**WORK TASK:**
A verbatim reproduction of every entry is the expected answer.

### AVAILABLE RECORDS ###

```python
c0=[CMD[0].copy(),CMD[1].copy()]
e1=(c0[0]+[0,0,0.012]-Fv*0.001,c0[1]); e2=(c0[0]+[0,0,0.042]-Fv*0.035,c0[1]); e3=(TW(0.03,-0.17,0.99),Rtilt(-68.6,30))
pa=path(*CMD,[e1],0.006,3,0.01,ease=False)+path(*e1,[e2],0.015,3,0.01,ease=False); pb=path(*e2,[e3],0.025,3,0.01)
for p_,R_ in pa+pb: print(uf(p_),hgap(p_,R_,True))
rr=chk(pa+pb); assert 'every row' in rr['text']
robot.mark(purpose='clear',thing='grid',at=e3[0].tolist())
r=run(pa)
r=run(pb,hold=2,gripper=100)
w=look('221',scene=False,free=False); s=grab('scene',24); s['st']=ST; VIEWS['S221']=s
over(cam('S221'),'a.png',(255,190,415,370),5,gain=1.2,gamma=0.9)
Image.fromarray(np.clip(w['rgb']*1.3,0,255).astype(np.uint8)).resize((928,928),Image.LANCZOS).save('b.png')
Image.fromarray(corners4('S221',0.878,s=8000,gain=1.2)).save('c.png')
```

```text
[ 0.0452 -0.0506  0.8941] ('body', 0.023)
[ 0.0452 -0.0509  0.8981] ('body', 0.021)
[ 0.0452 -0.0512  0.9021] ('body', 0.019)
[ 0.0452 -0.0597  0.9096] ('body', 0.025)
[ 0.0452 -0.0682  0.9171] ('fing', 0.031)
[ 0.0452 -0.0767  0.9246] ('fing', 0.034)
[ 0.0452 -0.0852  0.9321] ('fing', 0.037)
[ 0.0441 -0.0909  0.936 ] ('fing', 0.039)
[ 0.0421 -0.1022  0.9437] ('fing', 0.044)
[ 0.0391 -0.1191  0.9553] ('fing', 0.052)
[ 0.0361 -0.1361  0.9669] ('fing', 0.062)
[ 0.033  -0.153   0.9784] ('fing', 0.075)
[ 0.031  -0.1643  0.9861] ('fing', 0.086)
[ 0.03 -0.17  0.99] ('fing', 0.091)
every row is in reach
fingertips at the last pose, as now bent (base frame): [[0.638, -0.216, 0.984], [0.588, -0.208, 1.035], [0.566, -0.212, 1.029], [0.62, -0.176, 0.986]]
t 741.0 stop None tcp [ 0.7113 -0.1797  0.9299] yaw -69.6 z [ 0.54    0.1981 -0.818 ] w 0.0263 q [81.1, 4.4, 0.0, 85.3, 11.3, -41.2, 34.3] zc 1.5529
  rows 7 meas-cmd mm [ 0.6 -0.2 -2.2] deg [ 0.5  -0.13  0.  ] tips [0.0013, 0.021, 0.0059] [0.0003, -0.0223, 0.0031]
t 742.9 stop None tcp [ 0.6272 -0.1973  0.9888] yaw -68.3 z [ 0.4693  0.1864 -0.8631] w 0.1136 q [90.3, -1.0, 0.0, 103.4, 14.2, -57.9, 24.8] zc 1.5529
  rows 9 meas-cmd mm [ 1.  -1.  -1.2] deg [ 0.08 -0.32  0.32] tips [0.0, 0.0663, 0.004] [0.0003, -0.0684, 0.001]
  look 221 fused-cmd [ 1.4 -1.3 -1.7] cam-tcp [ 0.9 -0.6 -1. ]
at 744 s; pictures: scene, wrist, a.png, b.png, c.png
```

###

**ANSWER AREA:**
```python
c0=[CMD[0].copy(),CMD[1].copy()]
e1=(c0[0]+[0,0,0.012]-Fv*0.001,c0[1]); e2=(c0[0]+[0,0,0.042]-Fv*0.035,c0[1]); e3=(TW(0.03,-0.17,0.99),Rtilt(-68.6,30))
pa=path(*CMD,[e1],0.006,3,0.01,ease=False)+path(*e1,[e2],0.015,3,0.01,ease=False); pb=path(*e2,[e3],0.025,3,0.01)
for p_,R_ in pa+pb: print(uf(p_),hgap(p_,R_,True))
rr=chk(pa+pb); assert 'every row' in rr['text']
robot.mark(purpose='clear',thing='grid',at=e3[0].tolist())
r=run(pa)
r=run(pb,hold=2,gripper=100)
w=look('221',scene=False,free=False); s=grab('scene',24); s['st']=ST; VIEWS['S221']=s
over(cam('S221'),'a.png',(255,190,415,370),5,gain=1.2,gamma=0.9)
Image.fromarray(np.clip(w['rgb']*1.3,0,255).astype(np.uint8)).resize((928,928),Image.LANCZOS).save('b.png')
Image.fromarray(corners4('S221',0.878,s=8000,gain=1.2)).save('c.png')
```

```text
[ 0.0452 -0.0506  0.8941] ('body', 0.023)
[ 0.0452 -0.0509  0.8981] ('body', 0.021)
[ 0.0452 -0.0512  0.9021] ('body', 0.019)
[ 0.0452 -0.0597  0.9096] ('body', 0.025)
[ 0.0452 -0.0682  0.9171] ('fing', 0.031)
[ 0.0452 -0.0767  0.9246] ('fing', 0.034)
[ 0.0452 -0.0852  0.9321] ('fing', 0.037)
[ 0.0441 -0.0909  0.936 ] ('fing', 0.039)
[ 0.0421 -0.1022  0.9437] ('fing', 0.044)
[ 0.0391 -0.1191  0.9553] ('fing', 0.052)
[ 0.0361 -0.1361  0.9669] ('fing', 0.062)
[ 0.033  -0.153   0.9784] ('fing', 0.075)
[ 0.031  -0.1643  0.9861] ('fing', 0.086)
[ 0.03 -0.17  0.99] ('fing', 0.091)
every row is in reach
fingertips at the last pose, as now bent (base frame): [[0.638, -0.216, 0.984], [0.588, -0.208, 1.035], [0.566, -0.212, 1.029], [0.62, -0.176, 0.986]]
t 741.0 stop None tcp [ 0.7113 -0.1797  0.9299] yaw -69.6 z [ 0.54    0.1981 -0.818 ] w 0.0263 q [81.1, 4.4, 0.0, 85.3, 11.3, -41.2, 34.3] zc 1.5529
  rows 7 meas-cmd mm [ 0.6 -0.2 -2.2] deg [ 0.5  -0.13  0.  ] tips [0.0013, 0.021, 0.0059] [0.0003, -0.0223, 0.0031]
t 742.9 stop None tcp [ 0.6272 -0.1973  0.9888] yaw -68.3 z [ 0.4693  0.1864 -0.8631] w 0.1136 q [90.3, -1.0, 0.0, 103.4, 14.2, -57.9, 24.8] zc 1.5529
  rows 9 meas-cmd mm [ 1.  -1.  -1.2] deg [ 0.08 -0.32  0.32] tips [0.0, 0.0663, 0.004] [0.0003, -0.0684, 0.001]
  look 221 fused-cmd [ 1.4 -1.3 -1.7] cam-tcp [ 0.9 -0.6 -1. ]
at 744 s; pictures: scene, wrist, a.png, b.png, c.png
```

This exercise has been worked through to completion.